CP: Right. I think just stating that allows people a sense of power, that they're not just trapped in certain circumstances. They can't change the circumstance, but at least they can change their reaction to it, and that's a really powerful thing to start from.
NP: I often see that when I'm driving around the poor neighborhoods in Los Angeles...some of the homes are beautiful craftsman style houses, and they're just in the worst, most Hellish neighborhoods. You just think about what would happen if, as a group, people saw the potential in their existing world. What might happen if they did a little bit of what Madison did -- putting paper lilies on the sea of shit, so to speak.
CP: In a way, she's doing it all for her parents, because she's recognizing that, as ineffectual as her parents were, their motive was to try to provide her with a better world. She doesn't necessarily have to succeed, but she can at least return the effort by trying to provide them with a better Hell, a better afterlife. What redeems us is maybe not so much succeeding in that effort as it is making the effort for another person. That's one of the things that takes her mind off the fact that she herself is stuck in this awful place. Boy, that sounds lofty. Sorry about that.
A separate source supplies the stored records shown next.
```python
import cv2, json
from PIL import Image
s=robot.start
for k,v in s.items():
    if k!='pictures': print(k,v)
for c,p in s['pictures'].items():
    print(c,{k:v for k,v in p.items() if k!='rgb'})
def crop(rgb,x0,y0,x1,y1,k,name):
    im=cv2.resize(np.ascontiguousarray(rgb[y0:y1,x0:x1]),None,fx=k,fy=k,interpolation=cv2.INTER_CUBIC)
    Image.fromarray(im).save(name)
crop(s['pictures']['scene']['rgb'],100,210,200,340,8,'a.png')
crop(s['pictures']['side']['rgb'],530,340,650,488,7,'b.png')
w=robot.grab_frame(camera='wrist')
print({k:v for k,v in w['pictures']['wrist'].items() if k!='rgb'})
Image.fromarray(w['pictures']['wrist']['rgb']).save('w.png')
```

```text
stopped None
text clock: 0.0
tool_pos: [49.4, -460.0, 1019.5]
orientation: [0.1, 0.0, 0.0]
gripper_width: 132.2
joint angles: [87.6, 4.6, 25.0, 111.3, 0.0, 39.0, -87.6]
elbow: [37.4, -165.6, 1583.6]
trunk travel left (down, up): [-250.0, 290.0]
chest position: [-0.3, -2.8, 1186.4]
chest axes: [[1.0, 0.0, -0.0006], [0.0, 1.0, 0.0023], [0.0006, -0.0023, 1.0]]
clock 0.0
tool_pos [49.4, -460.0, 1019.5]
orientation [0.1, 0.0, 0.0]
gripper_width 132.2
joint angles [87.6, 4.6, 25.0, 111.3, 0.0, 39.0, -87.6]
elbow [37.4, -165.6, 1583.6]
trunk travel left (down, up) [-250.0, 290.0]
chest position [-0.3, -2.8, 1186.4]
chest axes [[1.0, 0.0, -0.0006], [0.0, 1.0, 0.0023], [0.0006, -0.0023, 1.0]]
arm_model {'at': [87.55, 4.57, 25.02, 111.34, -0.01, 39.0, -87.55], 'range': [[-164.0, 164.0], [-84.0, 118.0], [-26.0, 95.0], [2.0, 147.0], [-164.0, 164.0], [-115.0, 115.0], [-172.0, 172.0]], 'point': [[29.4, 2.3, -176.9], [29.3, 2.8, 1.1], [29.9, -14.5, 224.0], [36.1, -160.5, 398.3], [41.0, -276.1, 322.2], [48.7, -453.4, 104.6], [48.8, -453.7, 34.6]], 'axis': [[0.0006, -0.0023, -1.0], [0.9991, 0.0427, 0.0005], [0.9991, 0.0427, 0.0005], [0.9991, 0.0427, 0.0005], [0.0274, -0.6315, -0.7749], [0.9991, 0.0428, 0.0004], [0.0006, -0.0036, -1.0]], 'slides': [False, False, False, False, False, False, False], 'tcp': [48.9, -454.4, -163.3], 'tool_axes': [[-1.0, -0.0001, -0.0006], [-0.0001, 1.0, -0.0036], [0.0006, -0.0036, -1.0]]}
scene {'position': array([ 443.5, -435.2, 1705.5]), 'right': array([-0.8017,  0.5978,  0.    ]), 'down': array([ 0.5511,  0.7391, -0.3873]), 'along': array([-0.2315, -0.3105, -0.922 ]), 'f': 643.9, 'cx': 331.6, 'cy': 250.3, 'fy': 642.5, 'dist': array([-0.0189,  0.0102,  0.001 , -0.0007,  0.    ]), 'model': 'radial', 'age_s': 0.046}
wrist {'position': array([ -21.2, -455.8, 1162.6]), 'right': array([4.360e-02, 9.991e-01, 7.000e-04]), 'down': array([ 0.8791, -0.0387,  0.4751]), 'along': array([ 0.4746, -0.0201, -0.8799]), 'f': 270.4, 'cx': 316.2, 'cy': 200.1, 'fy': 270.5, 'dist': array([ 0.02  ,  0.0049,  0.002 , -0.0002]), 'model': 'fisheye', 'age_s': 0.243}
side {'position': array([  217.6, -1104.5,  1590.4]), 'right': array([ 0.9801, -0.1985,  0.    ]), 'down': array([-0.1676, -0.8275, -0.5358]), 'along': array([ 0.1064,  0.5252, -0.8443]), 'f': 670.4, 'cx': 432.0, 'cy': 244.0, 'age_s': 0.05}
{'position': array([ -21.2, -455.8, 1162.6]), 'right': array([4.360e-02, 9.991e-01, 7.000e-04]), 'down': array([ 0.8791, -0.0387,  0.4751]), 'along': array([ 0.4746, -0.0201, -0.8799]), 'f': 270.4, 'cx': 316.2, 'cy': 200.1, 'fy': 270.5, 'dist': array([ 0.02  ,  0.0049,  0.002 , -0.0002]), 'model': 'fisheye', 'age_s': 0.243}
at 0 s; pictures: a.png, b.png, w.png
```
NP: Also, just with the way she touches and affects other people. Her friends in Hell start off being a not very pleasant group of people, but through her sheer force of personality, they actually become really good friends and better people. And that goes to the effect that you can have on those around you just by being a little bit more pleasant yourself.
CP: Pleasant and accessible. There's a sense that Madison is denying the drama of the situation and denying a kind of social hierarchy. Everything that occurs is kind of equal for her, and that allows comedy to occur. When you deny the drama or the existing power structure, then comedy occurs.
NP: Madison is a very sympathetic character because of her parents. They have very misguided good intentions. If they do something good it's only ever in front of cameras. You have this line, "The road to Hell is paved in publicity stunts." It reminds me of the uncomfortable feeling I get when I'm at most Hollywood charity events...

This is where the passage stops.